I didn't even realize I was asleep, until I feel the jolt of the train stopping, which ends with a pain in my stomach, from where I hit the table in front of me. I pull myself up, off the seat and out the door. The air smells lovely. A lot better than the smell of the capital or Chico. This is nice.
The smell is off pine, which reminds me of being outside in the meadow, with a book. It reminds me of how I grew up, and what I am planning on leaving. I look up from the ground, and urge my feet to move my body forward. It barely works, but I manage to make myself move slowly.
I am looking around at everything. Mom brought me here for our first and last family vacation, when I was 10. It looks so different, but it has been 6 years. 6 long years. I walk down to the end gate, and wait for it to open. When it does, myself and 20 other people march out of the train station. We all go in different directions. I am heading to the beach. That's where the caves are. There are 5 other people going to the beach, too. I don't pay any attention to the others. I have no reason to.
I follow the map in my memory, to the dark caves.
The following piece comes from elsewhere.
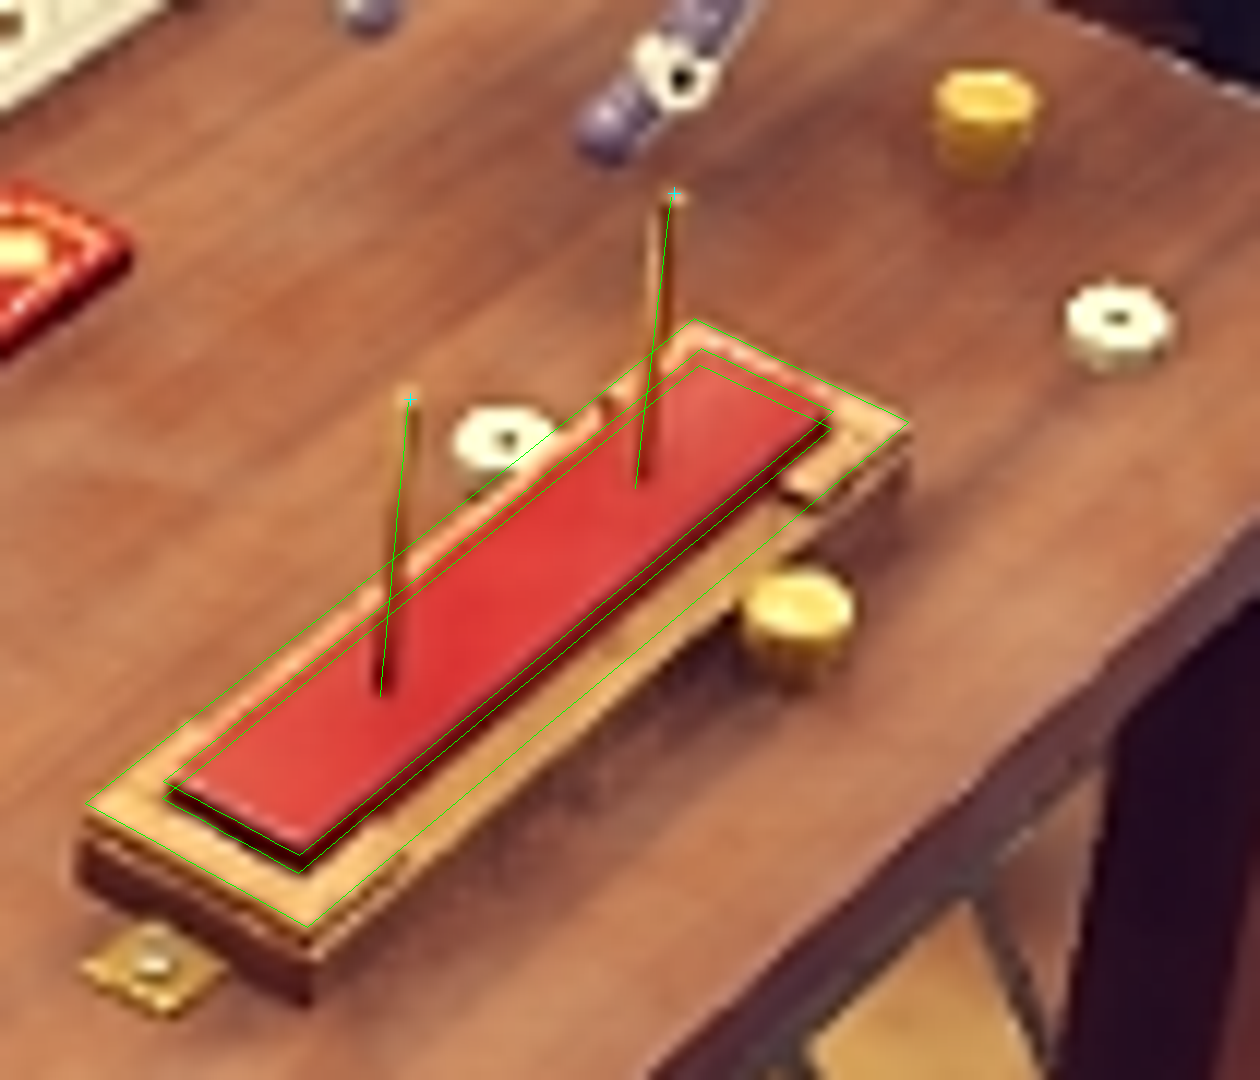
It is really just one large cave that connects with the sand, but it has several caverns. I walk in, slowly, it really is dark in here. I try and hold a light in my hand. It isn't very bright, but bright enough. Where would a little magical stone be? I ask my self, turning my head to look around. I walk for a few minutes, until I have reach the very back of the cave. I turn, in defeat, when I notice a tiny light. I wouldn't have noticed it, if I weren't looking. Lucky I was. I walk in the direction of the shining light.
It is beautiful.
The stone is on top of a tall stone, almost stuck. It is glowing in multiple colors, mainly purple.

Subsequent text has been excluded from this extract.